Spuntava il dì settimo di Aprile: e i deputati di Bergamo, di Cremona, di Brescia, di Mantova, di Ferrara, e delle quattro borgate milanesi celatamente convennero alle porte del Monastero di Pontida. Vennero intromessi ne’ solinghi claustri; e mentre supplicavano a Dio i salmeggianti monaci, perchè della tribolata patria si ricordasse, quelli pietosamente si accostavano ai supremi consigli2.
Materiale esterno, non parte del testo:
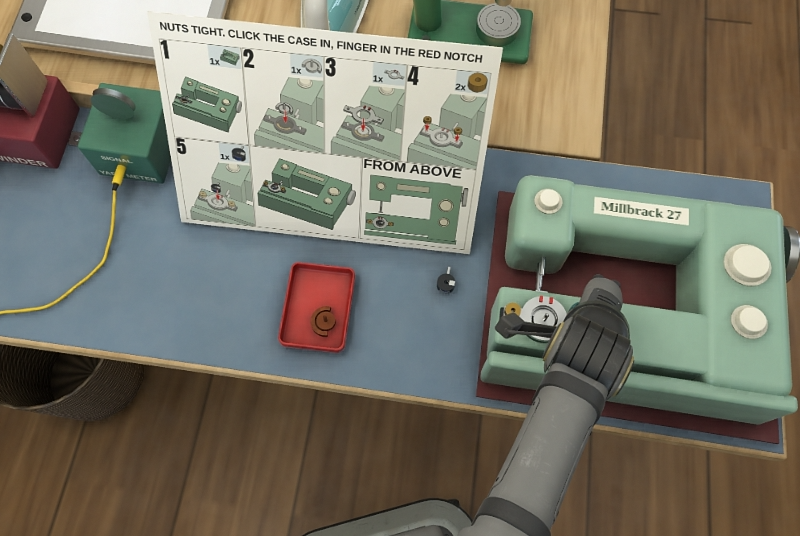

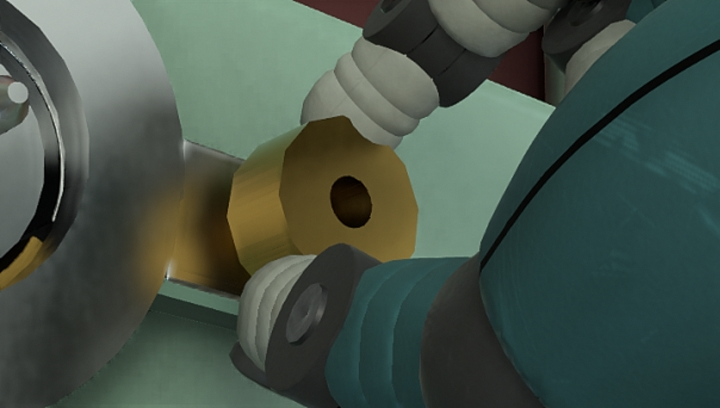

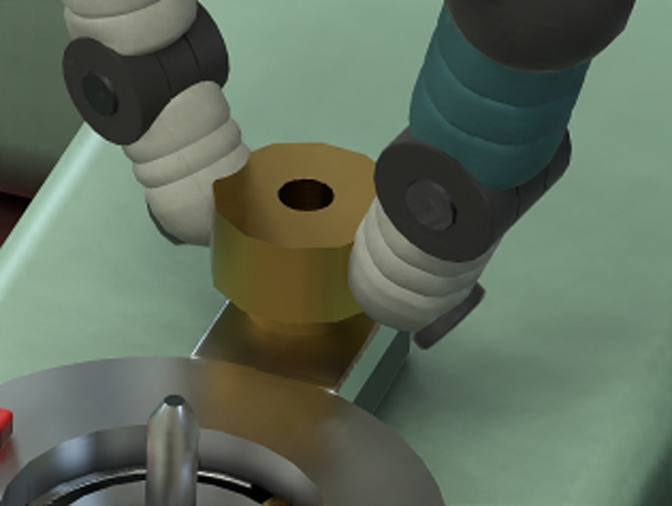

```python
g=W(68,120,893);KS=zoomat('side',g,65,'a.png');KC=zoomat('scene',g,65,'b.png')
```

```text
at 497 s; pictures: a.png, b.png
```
Primi i deputati Milanesi tolsero a dire, forse lagrimando, come ad ogni altro pensiero dovesse andare innanzi quello di Milano; pensassero, questa non essere più, e gli sperperati cittadini non aver mura che li proteggessero; e così gli inermi rimarrebbero segnale alla tedesca rabbia, e la Lega perderebbe in sul primo annodarsi un fortissimo sostegno; ponessero il partito di rilevare innanzi ogni altra cosa le mura della città loro; rilevassero quel santo propugnacolo della Lombarda libertà, vi tornassero i raminghi cittadini, perchè nella faticosa redenzione della patria, gli occhi ed i cuori de’ collegati, trovassero su le sue mura il conforto delle memorie. Commossi i deputati dalle pietose ragioni, e dal quanto avesse meritato bene del comune paese quella Repubblica colle durate guerre tedesche, promisero condurre le loro città nel partito di aiutarli a rilevare Milano, ed a riporli in quella loro carissima sede.

Entrarono poi nella deliberazione del gran negozio della Lega; e come vollero benigni i Cieli, con concordissime sentenze statuirono «Stringersi le città Lombarde in una sacra federazione per venti anni, a rivendicare e tutelare i loro privilegi goduti dal tempo di Arrigo IV fino all’assunzione di Federigo al trono; tutte obbligarsi con

  1. Otto More. 1153 — Trista. Calchi. Histo: Patri. L. XI. p. 268.
  2. Sigon. De Regno Ital. lib. XIV p. 778.